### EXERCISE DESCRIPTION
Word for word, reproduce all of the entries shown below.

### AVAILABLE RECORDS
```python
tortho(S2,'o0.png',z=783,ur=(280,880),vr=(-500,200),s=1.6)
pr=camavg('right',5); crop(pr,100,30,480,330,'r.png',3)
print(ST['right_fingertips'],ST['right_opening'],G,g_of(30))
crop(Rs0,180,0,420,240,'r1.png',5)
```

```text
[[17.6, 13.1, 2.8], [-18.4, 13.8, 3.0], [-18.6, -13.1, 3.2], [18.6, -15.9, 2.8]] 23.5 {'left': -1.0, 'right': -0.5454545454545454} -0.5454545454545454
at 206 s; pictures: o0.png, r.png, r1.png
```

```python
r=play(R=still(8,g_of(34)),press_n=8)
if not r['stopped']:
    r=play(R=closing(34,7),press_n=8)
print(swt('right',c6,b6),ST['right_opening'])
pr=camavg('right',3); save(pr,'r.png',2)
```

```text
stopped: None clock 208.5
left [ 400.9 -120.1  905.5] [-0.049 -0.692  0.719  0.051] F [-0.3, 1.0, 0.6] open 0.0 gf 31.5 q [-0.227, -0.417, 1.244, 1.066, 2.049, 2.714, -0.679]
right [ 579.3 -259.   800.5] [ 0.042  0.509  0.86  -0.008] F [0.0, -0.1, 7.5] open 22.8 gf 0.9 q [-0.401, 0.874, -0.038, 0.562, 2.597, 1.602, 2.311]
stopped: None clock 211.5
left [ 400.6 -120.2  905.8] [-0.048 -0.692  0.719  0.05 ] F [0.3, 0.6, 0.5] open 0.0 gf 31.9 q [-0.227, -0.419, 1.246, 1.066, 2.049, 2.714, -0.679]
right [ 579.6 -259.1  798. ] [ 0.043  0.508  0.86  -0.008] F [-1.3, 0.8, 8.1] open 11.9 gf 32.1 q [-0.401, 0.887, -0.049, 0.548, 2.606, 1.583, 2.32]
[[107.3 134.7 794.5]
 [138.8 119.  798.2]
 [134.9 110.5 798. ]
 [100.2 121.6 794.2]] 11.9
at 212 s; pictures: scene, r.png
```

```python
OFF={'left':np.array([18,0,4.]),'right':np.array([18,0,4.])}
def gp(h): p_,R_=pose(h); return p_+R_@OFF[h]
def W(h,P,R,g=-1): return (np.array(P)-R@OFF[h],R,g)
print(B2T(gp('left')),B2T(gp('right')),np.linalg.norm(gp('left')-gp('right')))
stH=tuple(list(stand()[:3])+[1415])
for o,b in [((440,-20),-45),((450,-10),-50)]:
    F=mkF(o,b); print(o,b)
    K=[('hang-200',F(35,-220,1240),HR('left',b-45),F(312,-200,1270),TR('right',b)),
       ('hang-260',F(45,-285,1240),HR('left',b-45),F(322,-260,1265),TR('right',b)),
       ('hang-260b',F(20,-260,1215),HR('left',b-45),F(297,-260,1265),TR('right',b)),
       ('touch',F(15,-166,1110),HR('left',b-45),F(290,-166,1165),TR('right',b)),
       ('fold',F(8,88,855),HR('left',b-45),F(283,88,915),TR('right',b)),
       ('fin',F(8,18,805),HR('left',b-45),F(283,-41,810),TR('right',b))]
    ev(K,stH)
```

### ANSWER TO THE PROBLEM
```python
tortho(S2,'o0.png',z=783,ur=(280,880),vr=(-500,200),s=1.6)
pr=camavg('right',5); crop(pr,100,30,480,330,'r.png',3)
print(ST['right_fingertips'],ST['right_opening'],G,g_of(30))
crop(Rs0,180,0,420,240,'r1.png',5)
```

```text
[[17.6, 13.1, 2.8], [-18.4, 13.8, 3.0], [-18.6, -13.1, 3.2], [18.6, -15.9, 2.8]] 23.5 {'left': -1.0, 'right': -0.5454545454545454} -0.5454545454545454
at 206 s; pictures: o0.png, r.png, r1.png
```

```python
r=play(R=still(8,g_of(34)),press_n=8)
if not r['stopped']:
    r=play(R=closing(34,7),press_n=8)
print(swt('right',c6,b6),ST['right_opening'])
pr=camavg('right',3); save(pr,'r.png',2)
```

```text
stopped: None clock 208.5
left [ 400.9 -120.1  905.5] [-0.049 -0.692  0.719  0.051] F [-0.3, 1.0, 0.6] open 0.0 gf 31.5 q [-0.227, -0.417, 1.244, 1.066, 2.049, 2.714, -0.679]
right [ 579.3 -259.   800.5] [ 0.042  0.509  0.86  -0.008] F [0.0, -0.1, 7.5] open 22.8 gf 0.9 q [-0.401, 0.874, -0.038, 0.562, 2.597, 1.602, 2.311]
stopped: None clock 211.5
left [ 400.6 -120.2  905.8] [-0.048 -0.692  0.719  0.05 ] F [0.3, 0.6, 0.5] open 0.0 gf 31.9 q [-0.227, -0.419, 1.246, 1.066, 2.049, 2.714, -0.679]
right [ 579.6 -259.1  798. ] [ 0.043  0.508  0.86  -0.008] F [-1.3, 0.8, 8.1] open 11.9 gf 32.1 q [-0.401, 0.887, -0.049, 0.548, 2.606, 1.583, 2.32]
[[107.3 134.7 794.5]
 [138.8 119.  798.2]
 [134.9 110.5 798. ]
 [100.2 121.6 794.2]] 11.9
at 212 s; pictures: scene, r.png
```

```python
OFF={'left':np.array([18,0,4.]),'right':np.array([18,0,4.])}
def gp(h): p_,R_=pose(h); return p_+R_@OFF[h]
def W(h,P,R,g=-1): return (np.array(P)-R@OFF[h],R,g)
print(B2T(gp('left')),B2T(gp('right')),np.linalg.norm(gp('left')-gp('right')))
stH=tuple(list(stand()[:3])+[1415])
for o,b in [((440,-20),-45),((450,-10),-50)]:
    F=mkF(o,b); print(o,b)
    K=[('hang-200',F(35,-220,1240),HR('left',b-45),F(312,-200,1270),TR('right',b)),
       ('hang-260',F(45,-285,1240),HR('left',b-45),F(322,-260,1265),TR('right',b)),
       ('hang-260b',F(20,-260,1215),HR('left',b-45),F(297,-260,1265),TR('right',b)),
       ('touch',F(15,-166,1110),HR('left',b-45),F(290,-166,1165),TR('right',b)),
       ('fold',F(8,88,855),HR('left',b-45),F(283,88,915),TR('right',b)),
       ('fin',F(8,18,805),HR('left',b-45),F(283,-41,810),TR('right',b))]
    ev(K,stH)
```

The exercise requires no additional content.